Все-таки эта, хотя и неудачная, попытка экспроприации крупной купюры спасла Юрашу от голодной смерти. В качестве трофея у него остались Тонины рубль с мелочью и начатая книжечка троллейбусных билетов.
Мальчики
Утром Алик ездил на рынок. Купил кусок телятины на паровые котлеты тетеньке, цыпленка для бульона, свежего творожка, разных душистых травок и корешков, отборных помидоров, цветной капусты.
Оглядывая заваленные овощами ряды, Алик выбирал и покупал только самое свежее, лучшее. И не торговался — он не был мелочным. Голова его была занята отнюдь не покупками и даже не тем, как угодить любимой тетеньке. Завтра вечером предстояло свидание. Вокруг шумели, волновались, кричали, спорили и торговались, но створки Аликиного сердца были распахнуты сейчас лишь для весеннего, тревожно волнующего ветра любовных надежд.
Он думал о том, какие невинные, манящие, какие призывные, чистые и доверчивые глаза у этой звонкоголосой девчонки, сколько обаяния, женственности в мягких и плавных формах ее молодого тела, длинной шеи, тонких гибких руках, покатых плечах, благородном изгибе спины, прямых стройных ножках, гордой упругой походке.
Весь день, дразня воображение, она стояла у него перед глазами, горделивая и доверчивая, смело, неискушенно, с вызовом смотрела ему в глаза.

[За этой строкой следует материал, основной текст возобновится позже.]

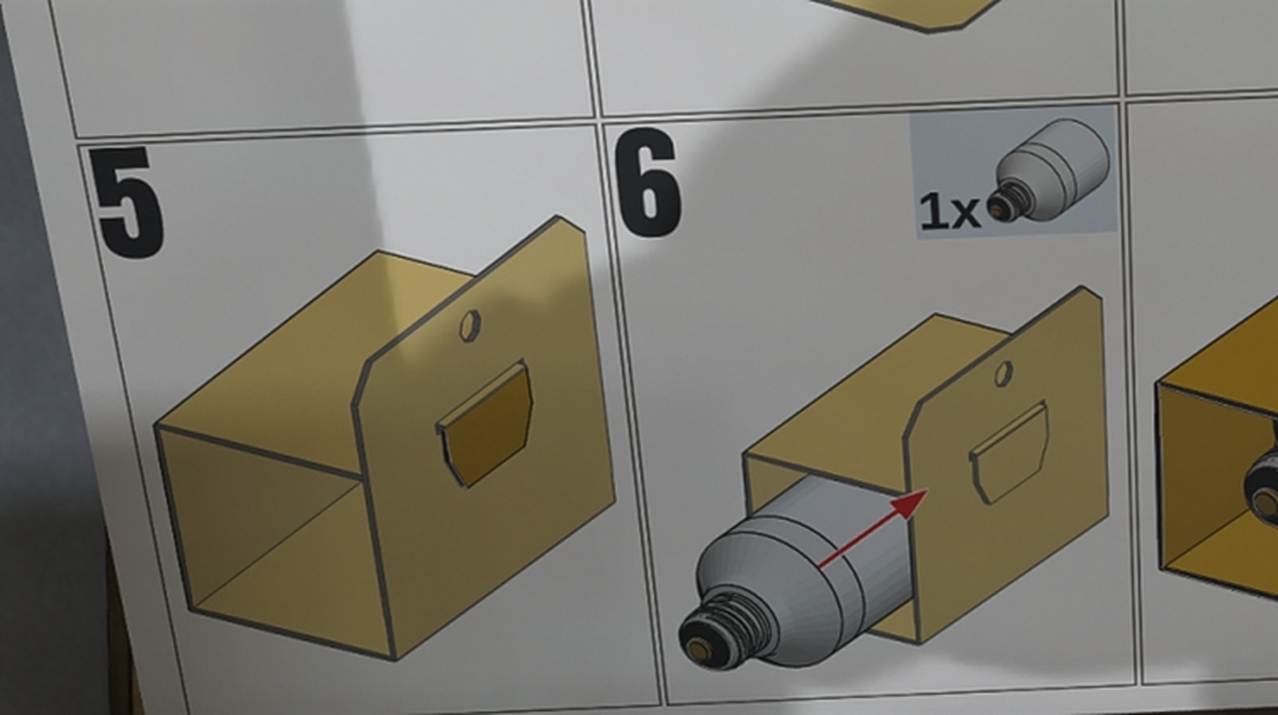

Ехал ли он с рынка, готовил ли на кухне котлетки, накрывал стол, убирал квартиру — все время перед ним была она, заслоняя собой все: и столь «дорогую» тетеньку, и ее захламленную квартирку, и далекого пижона Юрашу, и прошлое, и настоящее, и будущее. В мире была одна она. И никого больше. Алик умел настраиваться па любовный лад.
Машенька тоже, волнуясь, думала о свидании с Аликом, о первом взрослом свидании. Раньше были встречи лишь с мальчиками-ровесниками, такими же, как и сама, вчерашними школьниками, простыми и понятными, молчаливыми, застенчивыми или, напротив, задиристыми, говорливыми воображалами.

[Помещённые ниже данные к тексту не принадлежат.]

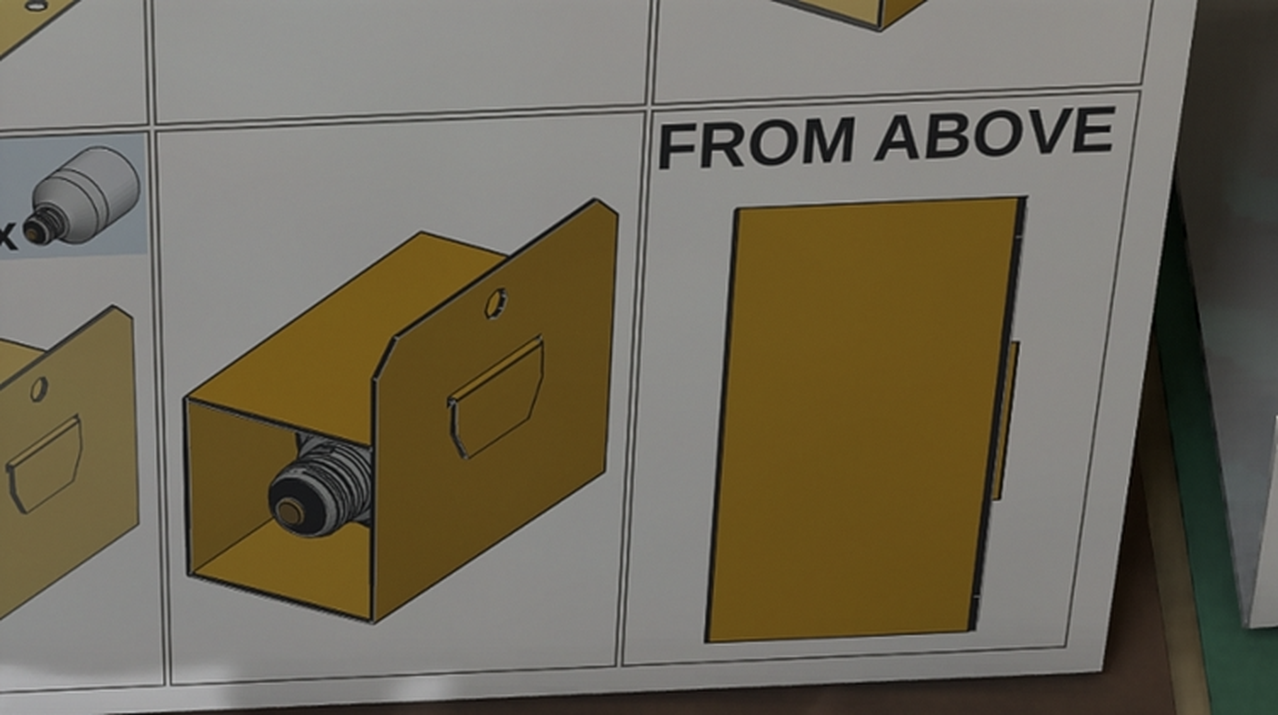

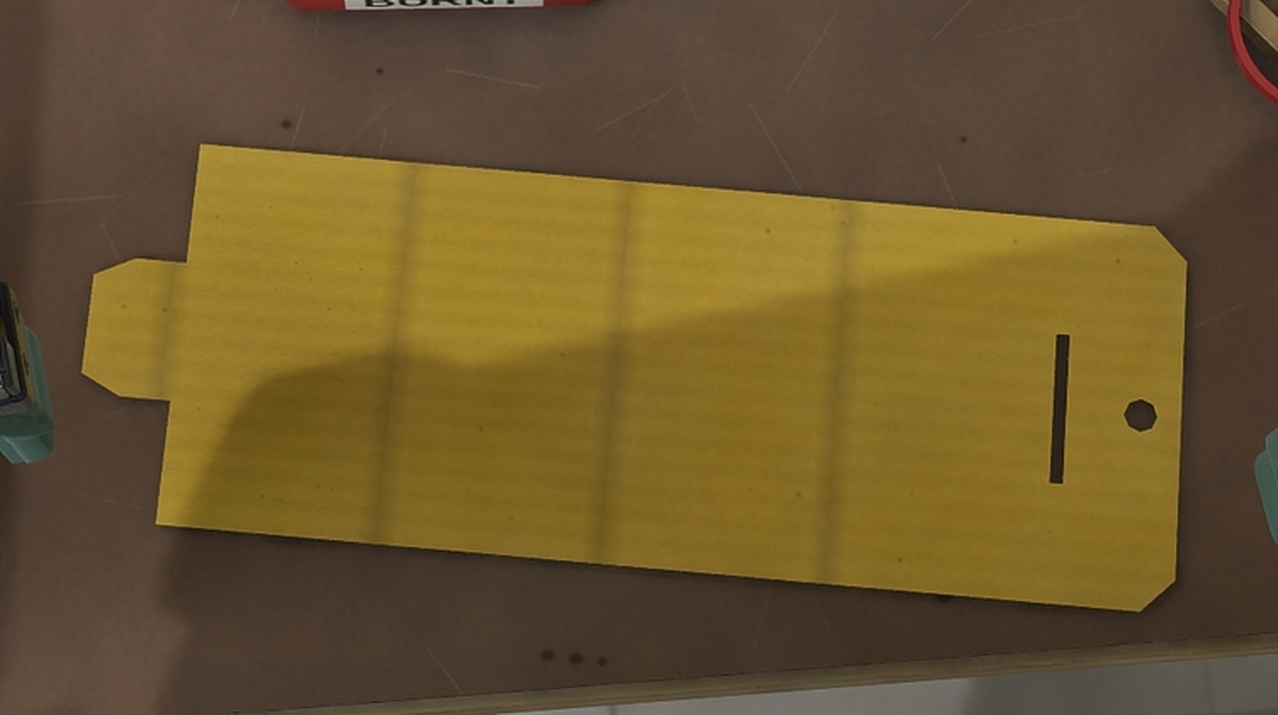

После лекций в институте она прибежала домой, быстро прибрала в своей комнате — утром не успела, приготовила обед третьей категории сложности. То есть самый простой. Субботние и воскресные у них в семье были второй категории, а уж праздничные или с гостями — первой, высшей. Потом села за учебник анатомии «зубрить кости».
…В первый раз в анатомическом музее Маша едва не упала в обморок. Оживленные, раскрасневшиеся, в стерильно белых халатах, они зашли в чистый, облицованный белым кафелем зал. На длинных стеллажах вдоль стен, в шкафах и застекленных столах посреди зала покоились разные экспонаты.

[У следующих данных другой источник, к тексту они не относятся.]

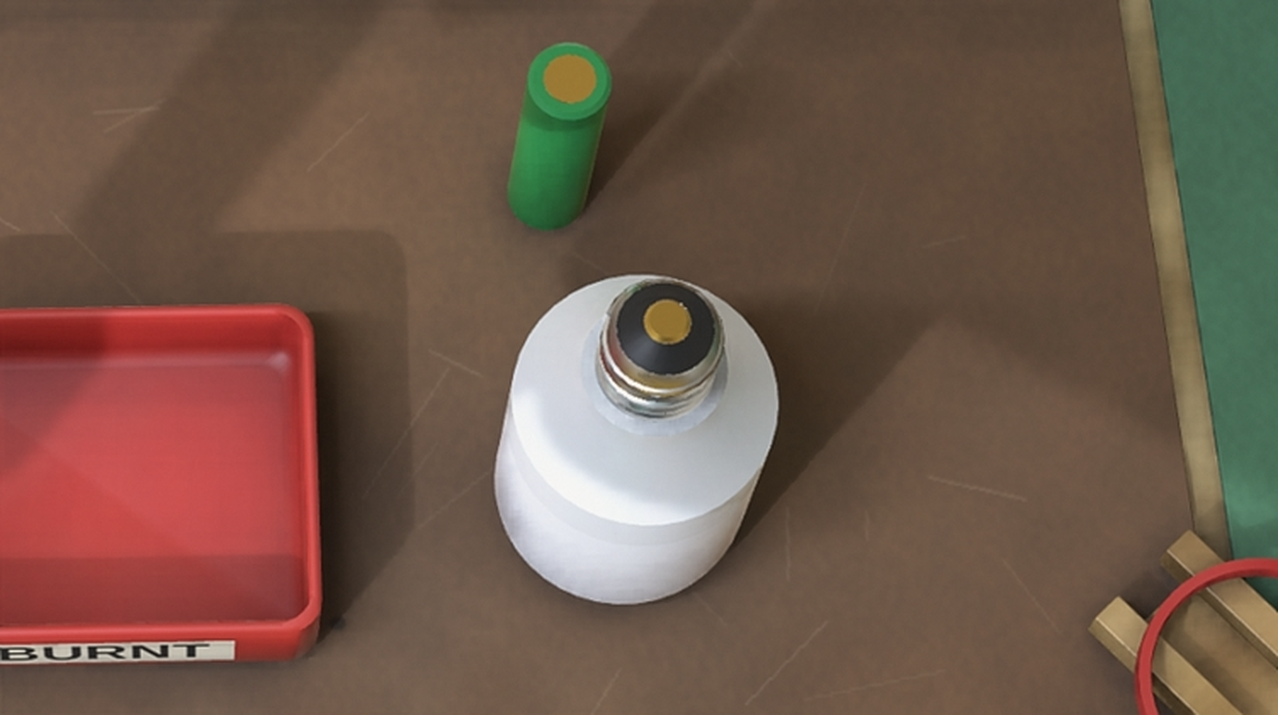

Б-р-р-р! До сих пор при одном воспоминании об этом Машу пробирает мороз по коже. Большинство в группе относилось к зрелищу этих несколько экстравагантных препаратов и экспонатов спокойно, даже равнодушно: почти все имели медицинскую практику — работали санитарами, сестрами.
Кажется, этот всевидец и дока — преподаватель анатомии Грошкин заметил ее смятение, потому что когда посмотрел на нее, то как-то странно поперхнулся и сердито сказал:
— Нервные и впечатлительные должны взять себя в руки. Здесь анатомичка, а не театр.